What does that mean? he said indifferently. He stood, gathered papers, stacked them, and leaned to open his briefcase. You trying to tell me something?
Nothing, she said, nothing at all. Make of it what you will.
Because if that’s the deal, two can play you know. I don’t have to get a heart attack at forty-two to keep you in a place like this. I can just let it go.
Forget it, she said. I didn’t mean anything. It was just an expression. Pushing it, she thought. We’re starting to push it now. It used to be easier; now we’ve got to get closer and closer to the bull.
Everything’s an expression, he said. He opened the briefcase, inserted the papers, closed it with a snap. There’s no time to discuss this now, he said, maybe later we ought to settle a few goddamned things. Maybe we’ll sit down this weekend and talk.
I’ll make an appointment, she said.
Enough, he said, enough of this. I’m out the door. You got something to say, maybe you write it down in words of one syllable, we fix it so a simple guy like me can see this. We’re practical in the sales department, we only know what’s in front of us. You got to spell it out.
Me and my imaginary friend, she said.
Imaginary friend? Is that what you call him now?
You’ll be late for the bus, she said. You’ll miss your connections and what will happen midday? He stared at her. You’ve got a schedule to meet, I mean, she said. In four years he won’t be able to come, she thought. He’ll be a heavy, barking lump next to me and I’ll be counting the heartbeats, waiting for the hammer. That’s what’s going to happen. You bet it would have to be imaginary, she said.
He laughed, a strangulated groan. Too much, he said, you’re too much for me. Always were. Always ahead of me. He leaned forward, kissed her cheek, his eyes flicking down indifferently, taking in her body, then moving away, all of him moving away, arching toward the wall and then the door. Keep it going, he said, just take a tip from me and keep it going. He reached toward the door.

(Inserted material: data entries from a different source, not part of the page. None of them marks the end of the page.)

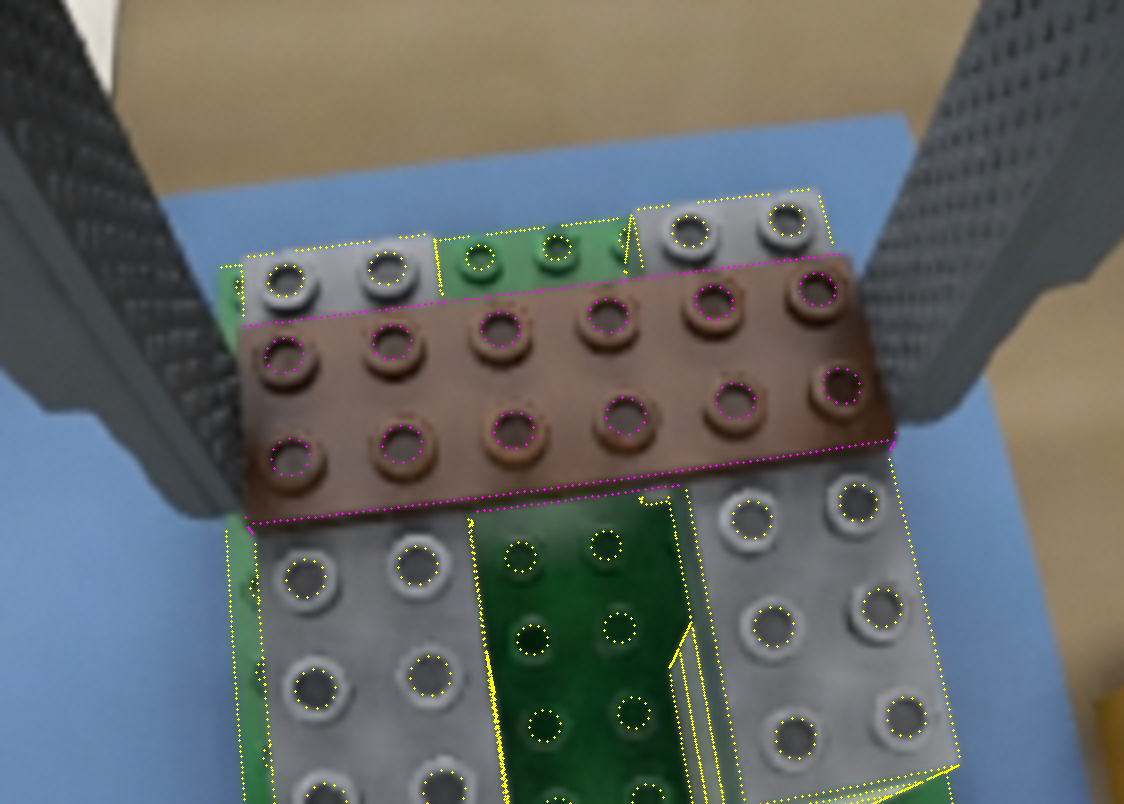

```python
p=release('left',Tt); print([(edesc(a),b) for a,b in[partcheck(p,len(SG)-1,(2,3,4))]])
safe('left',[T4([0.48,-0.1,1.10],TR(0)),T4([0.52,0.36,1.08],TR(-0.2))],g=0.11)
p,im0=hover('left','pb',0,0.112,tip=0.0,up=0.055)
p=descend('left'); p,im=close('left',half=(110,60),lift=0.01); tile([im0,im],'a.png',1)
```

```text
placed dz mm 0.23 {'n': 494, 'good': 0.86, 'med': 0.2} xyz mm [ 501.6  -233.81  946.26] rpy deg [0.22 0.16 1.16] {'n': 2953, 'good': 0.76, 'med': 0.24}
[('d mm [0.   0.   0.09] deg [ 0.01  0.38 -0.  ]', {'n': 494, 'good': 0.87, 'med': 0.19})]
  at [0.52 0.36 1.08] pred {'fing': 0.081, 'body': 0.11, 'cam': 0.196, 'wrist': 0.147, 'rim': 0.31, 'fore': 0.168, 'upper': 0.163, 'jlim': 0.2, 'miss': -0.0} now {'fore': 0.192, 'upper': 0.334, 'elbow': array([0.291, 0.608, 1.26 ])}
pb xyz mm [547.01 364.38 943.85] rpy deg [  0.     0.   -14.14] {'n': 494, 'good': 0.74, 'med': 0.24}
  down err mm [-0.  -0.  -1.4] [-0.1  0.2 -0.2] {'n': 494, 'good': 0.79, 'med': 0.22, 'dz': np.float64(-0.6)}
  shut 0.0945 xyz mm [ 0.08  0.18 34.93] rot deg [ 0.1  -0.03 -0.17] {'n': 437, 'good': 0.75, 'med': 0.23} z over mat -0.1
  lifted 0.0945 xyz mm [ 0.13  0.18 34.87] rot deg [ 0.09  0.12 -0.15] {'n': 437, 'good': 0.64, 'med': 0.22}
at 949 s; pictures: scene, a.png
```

Just like I do, he said and with a wink was gone.
She followed him, closed the heavy service door, sat on the stool, ran her feet in and around her slippers, looking at the clock. In her mind she ran the day forward, spun the hours, turned it until it was one in the afternoon and she would be in the Lenox waiting to be taken. She had worked it all out. But that still left hours, even figuring in the time at the bar and the arrangements to be made there. Too much time altogether. She thought of that.
She thought of it for a long time and of other things, the kids off at school, the difficult arc of the morning already getting passed. What do you think? she said to herself, what do you really think of this? Does it make any sense at all? Is this what we wanted?

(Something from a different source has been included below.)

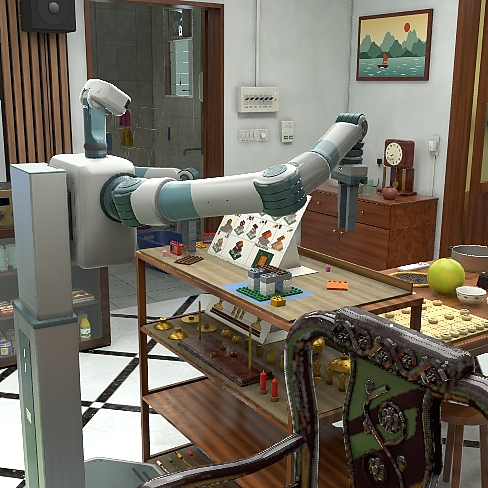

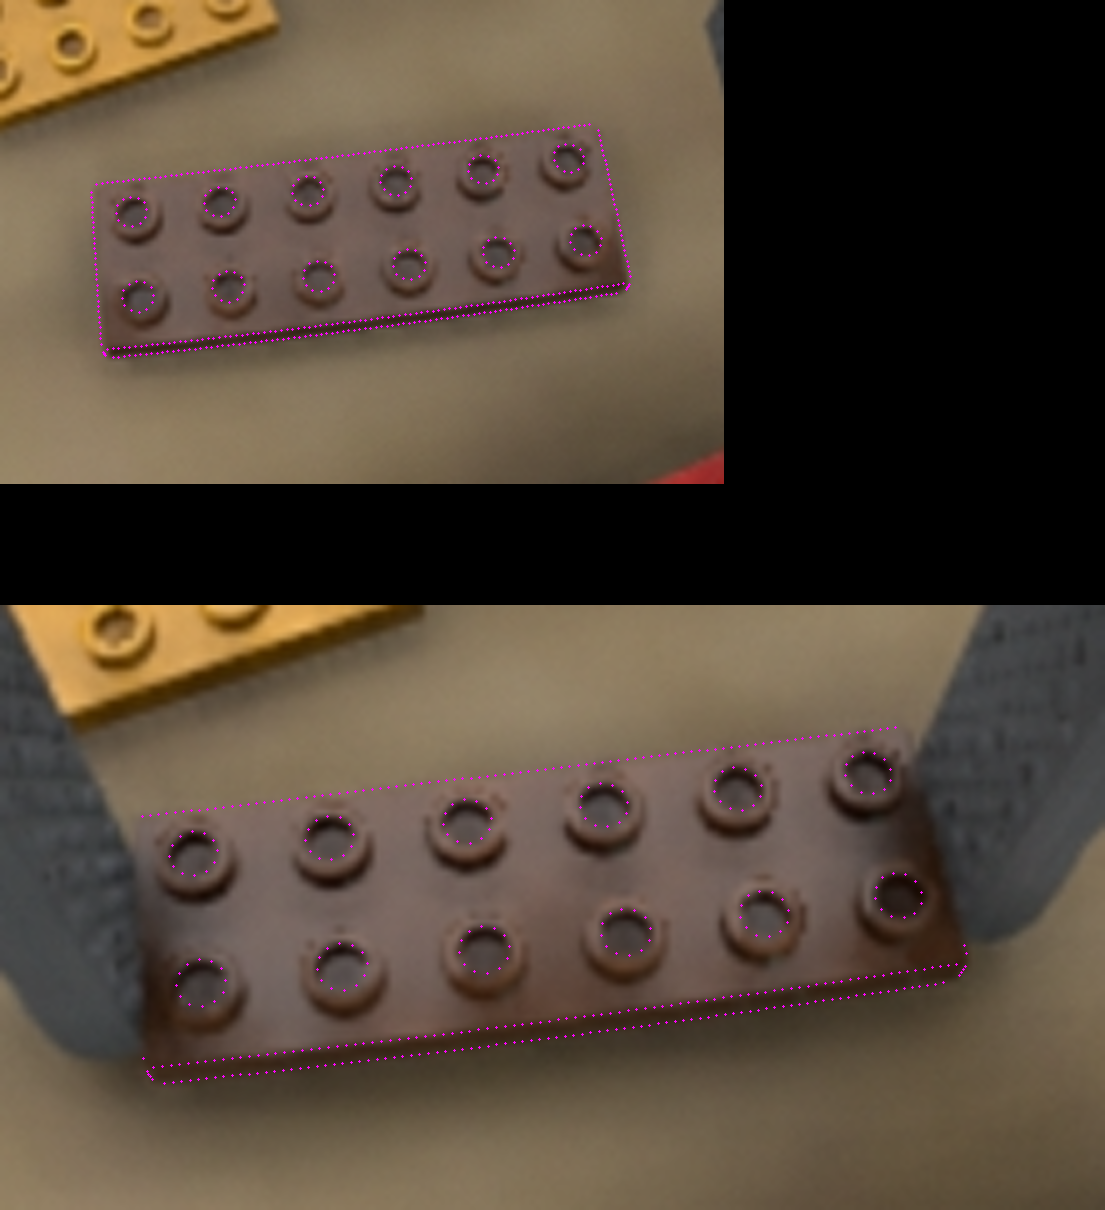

Desolation, a voice said. That isn’t what you wanted, that’s what you’ve got. So you do the best you can. You make it up as you go along. That’s the suburban way of life.
Well, there was nothing to say to that. There almost never was. What she could say would destroy the game. She kicked off her slippers and moved toward the stairs, ready to get dressed, ready to pull herself together. Again. Playing it out.
Two years before that, a Thursday in summer she had said, I can’t go on this way anymore, Harry. Can you understand that? It’s too much for me, it’s not enough for me, it’s a greyness, a vastness, I can’t take it. I need something else. I can’t die this way. She had run her hand on his thigh, felt the cooling, deadly torment of his inanition.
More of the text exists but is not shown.